1.5 Manfaat Penelitian
a. Ilmu Keperawatan
Menambah informasi terutama dalam ilmu keperawatan yang terkait
dengan munculnya masalah kesehatan, terutama pada kepatuhan pasien
CKD (chronic kidney disease) terhadap pembatasan asupan cairan dan
nutrisi di RSUD kota Tangerang.
b. Profesi Keperawatan
Hasil penelitian ini diharapkan dapat menggambarkan bentuk dukungan
keluarga yang berhubungan dengan kepatuhan pasien CKD terhadap
pembatasan asupan cairan dan nutrisi, sebagai masukan bagi dunia
keperawatan dalam keperawatan hemodialisa.
c. Institusi
Sebagai informasi tambahan agar dapat digunakan sebagai sumber
informasi ilmu pengetahuan bagi mahasiswa.
d. Masyarakat
Hasil penelitian ini diharapkan dapat menjadi tambahan pengetahuan
terkait dengan pelayanan kesehatan bagi masyarakat.
13
e.
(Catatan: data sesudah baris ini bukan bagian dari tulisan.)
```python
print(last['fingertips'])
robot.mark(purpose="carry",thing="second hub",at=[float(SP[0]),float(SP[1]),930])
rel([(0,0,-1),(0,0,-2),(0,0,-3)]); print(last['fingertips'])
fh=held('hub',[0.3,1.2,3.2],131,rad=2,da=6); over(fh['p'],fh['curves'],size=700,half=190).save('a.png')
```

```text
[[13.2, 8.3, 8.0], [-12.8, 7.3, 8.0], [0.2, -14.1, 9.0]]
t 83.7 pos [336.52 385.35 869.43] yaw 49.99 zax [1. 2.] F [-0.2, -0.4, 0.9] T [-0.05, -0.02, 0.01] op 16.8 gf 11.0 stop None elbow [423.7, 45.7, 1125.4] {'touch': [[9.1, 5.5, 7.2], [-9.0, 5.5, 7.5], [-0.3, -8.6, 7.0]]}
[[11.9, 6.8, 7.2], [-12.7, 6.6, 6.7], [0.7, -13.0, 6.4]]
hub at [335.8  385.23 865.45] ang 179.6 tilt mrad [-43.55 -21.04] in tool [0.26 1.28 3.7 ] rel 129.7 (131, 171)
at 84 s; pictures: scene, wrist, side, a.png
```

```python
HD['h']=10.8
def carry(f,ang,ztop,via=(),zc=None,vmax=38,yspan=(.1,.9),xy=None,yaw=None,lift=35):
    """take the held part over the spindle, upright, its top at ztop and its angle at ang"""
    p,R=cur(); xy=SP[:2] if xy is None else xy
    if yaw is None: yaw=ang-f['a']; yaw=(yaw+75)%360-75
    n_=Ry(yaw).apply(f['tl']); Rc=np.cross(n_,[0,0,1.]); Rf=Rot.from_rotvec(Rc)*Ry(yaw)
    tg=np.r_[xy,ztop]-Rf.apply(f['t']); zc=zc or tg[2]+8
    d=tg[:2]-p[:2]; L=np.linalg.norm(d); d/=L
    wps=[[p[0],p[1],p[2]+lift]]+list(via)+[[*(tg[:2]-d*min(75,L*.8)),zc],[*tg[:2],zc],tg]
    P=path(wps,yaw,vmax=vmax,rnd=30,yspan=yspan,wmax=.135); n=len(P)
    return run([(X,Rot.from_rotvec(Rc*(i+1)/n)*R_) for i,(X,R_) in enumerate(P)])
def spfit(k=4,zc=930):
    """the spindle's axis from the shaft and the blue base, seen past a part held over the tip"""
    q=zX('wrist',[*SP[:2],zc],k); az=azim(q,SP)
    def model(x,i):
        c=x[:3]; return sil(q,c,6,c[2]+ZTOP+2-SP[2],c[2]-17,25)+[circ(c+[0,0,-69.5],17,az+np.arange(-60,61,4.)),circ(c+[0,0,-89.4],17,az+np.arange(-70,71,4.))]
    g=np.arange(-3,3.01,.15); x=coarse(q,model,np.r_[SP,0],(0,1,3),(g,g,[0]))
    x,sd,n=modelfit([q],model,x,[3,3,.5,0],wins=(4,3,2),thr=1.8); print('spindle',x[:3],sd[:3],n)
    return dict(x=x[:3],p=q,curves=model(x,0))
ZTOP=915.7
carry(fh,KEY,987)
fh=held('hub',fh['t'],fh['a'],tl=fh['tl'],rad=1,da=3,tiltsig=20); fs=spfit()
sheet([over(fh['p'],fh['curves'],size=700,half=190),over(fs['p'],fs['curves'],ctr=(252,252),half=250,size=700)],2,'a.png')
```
Peneliti
Memperoleh pengalaman baru dalam melakukan penelitian khususnya
tentang bentuk dukungan keluarga yang berhubungan dengan kepatuhan
pasien CKD terhadap pembatasan asupan cairan dan nutrisi bagi pasien
yang menjalani terapi hemodialisa.
f. Penelitian selanjutnya.
Hasil penelitian ini berguna dalam menambah pengalaman peneliti dan
dapat dijadikan sebagai sumber informasi bagi penelitian selanjutnya
mengenai bentuk dukungan keluarga yang berhubungan dengan kepatuhan
terhadap asupan cairan dan nutrisi pada pasien hemodialisa.